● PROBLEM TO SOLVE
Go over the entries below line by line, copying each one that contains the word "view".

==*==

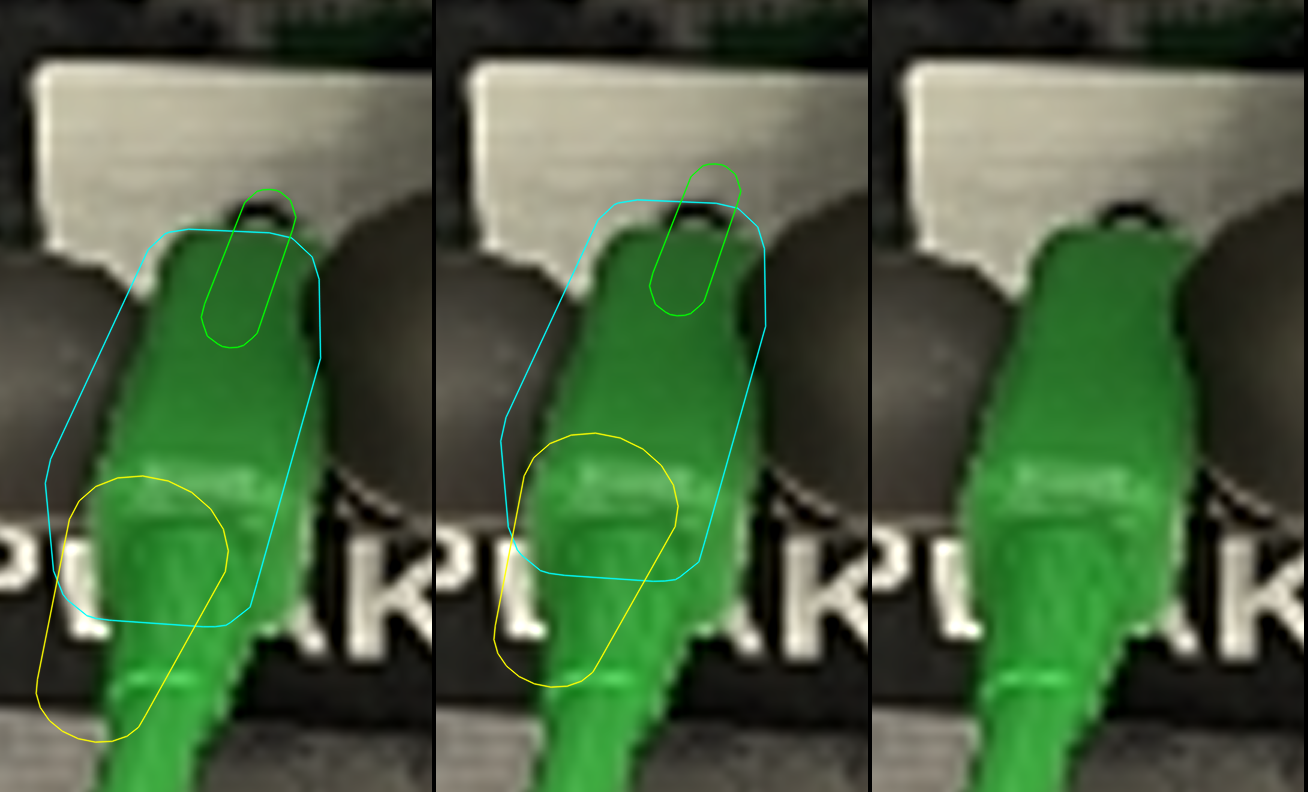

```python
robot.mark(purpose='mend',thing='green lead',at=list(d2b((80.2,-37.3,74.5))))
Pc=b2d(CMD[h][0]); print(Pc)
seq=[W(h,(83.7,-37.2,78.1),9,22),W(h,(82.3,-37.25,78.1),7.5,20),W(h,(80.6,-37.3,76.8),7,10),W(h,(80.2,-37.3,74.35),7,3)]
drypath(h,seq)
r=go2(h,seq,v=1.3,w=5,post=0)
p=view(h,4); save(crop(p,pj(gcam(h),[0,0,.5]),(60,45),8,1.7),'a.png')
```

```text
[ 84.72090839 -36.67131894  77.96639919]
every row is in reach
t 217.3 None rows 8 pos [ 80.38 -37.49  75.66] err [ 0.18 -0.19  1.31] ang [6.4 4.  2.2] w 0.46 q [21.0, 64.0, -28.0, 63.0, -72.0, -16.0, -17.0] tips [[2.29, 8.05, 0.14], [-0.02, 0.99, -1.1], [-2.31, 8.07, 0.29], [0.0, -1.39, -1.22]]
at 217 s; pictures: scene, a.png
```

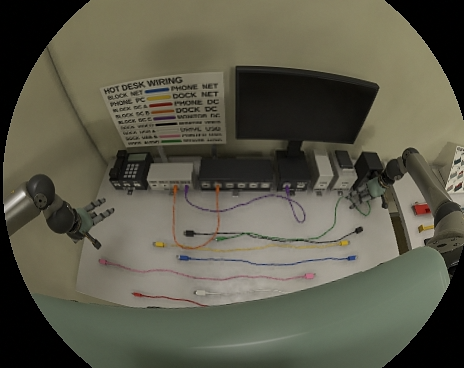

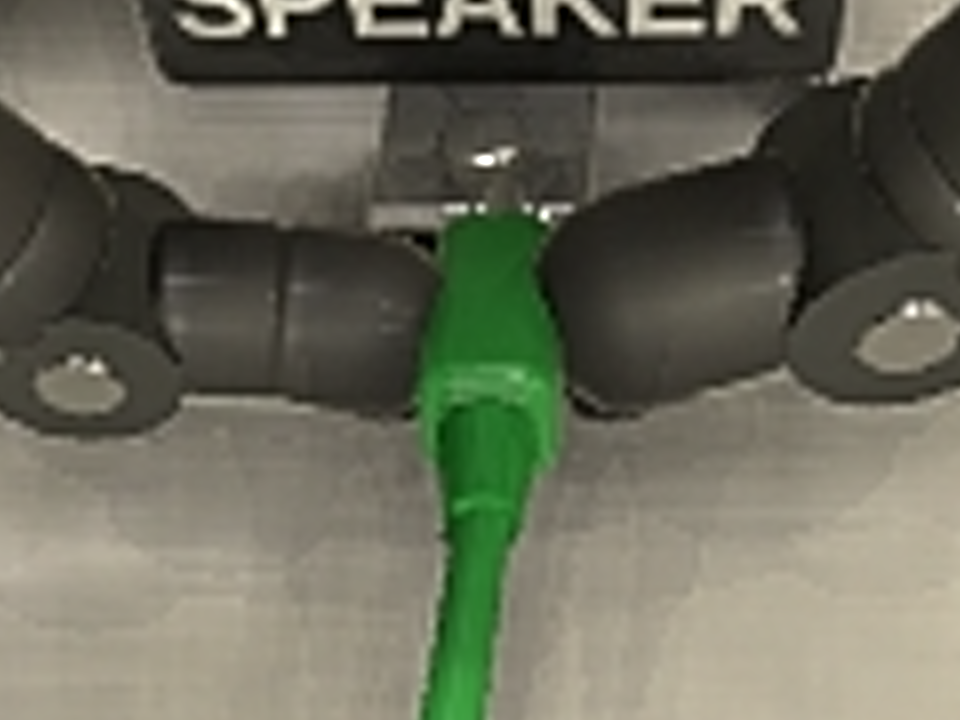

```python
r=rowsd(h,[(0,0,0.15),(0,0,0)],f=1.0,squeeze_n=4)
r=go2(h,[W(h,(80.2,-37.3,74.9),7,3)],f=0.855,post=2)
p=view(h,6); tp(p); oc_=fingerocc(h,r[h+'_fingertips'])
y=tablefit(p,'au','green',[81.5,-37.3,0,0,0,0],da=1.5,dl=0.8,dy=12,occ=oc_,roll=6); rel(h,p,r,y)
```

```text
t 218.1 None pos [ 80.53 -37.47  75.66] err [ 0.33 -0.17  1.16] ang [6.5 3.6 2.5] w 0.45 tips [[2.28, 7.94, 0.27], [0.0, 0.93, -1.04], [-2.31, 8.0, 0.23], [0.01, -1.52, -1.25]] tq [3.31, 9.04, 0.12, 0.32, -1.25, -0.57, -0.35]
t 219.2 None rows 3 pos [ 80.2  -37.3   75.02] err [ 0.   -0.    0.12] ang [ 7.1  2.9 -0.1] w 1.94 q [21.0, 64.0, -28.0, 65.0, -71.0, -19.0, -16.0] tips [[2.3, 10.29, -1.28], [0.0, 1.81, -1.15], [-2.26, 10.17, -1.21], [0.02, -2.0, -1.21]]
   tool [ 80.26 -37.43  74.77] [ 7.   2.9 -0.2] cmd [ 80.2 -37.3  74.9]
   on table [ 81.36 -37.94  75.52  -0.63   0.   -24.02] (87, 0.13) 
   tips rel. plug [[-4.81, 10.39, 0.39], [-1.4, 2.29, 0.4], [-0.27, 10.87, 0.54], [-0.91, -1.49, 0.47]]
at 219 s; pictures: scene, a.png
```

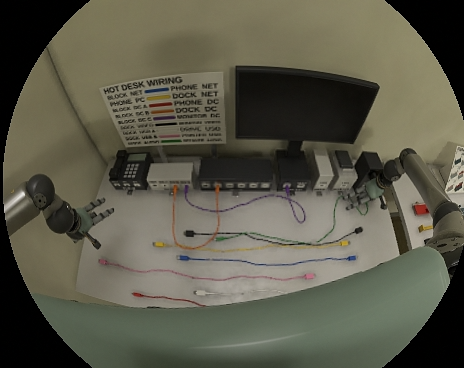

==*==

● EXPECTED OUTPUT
p=view(h,4); save(crop(p,pj(gcam(h),[0,0,.5]),(60,45),8,1.7),'a.png')
p=view(h,6); tp(p); oc_=fingerocc(h,r[h+'_fingertips'])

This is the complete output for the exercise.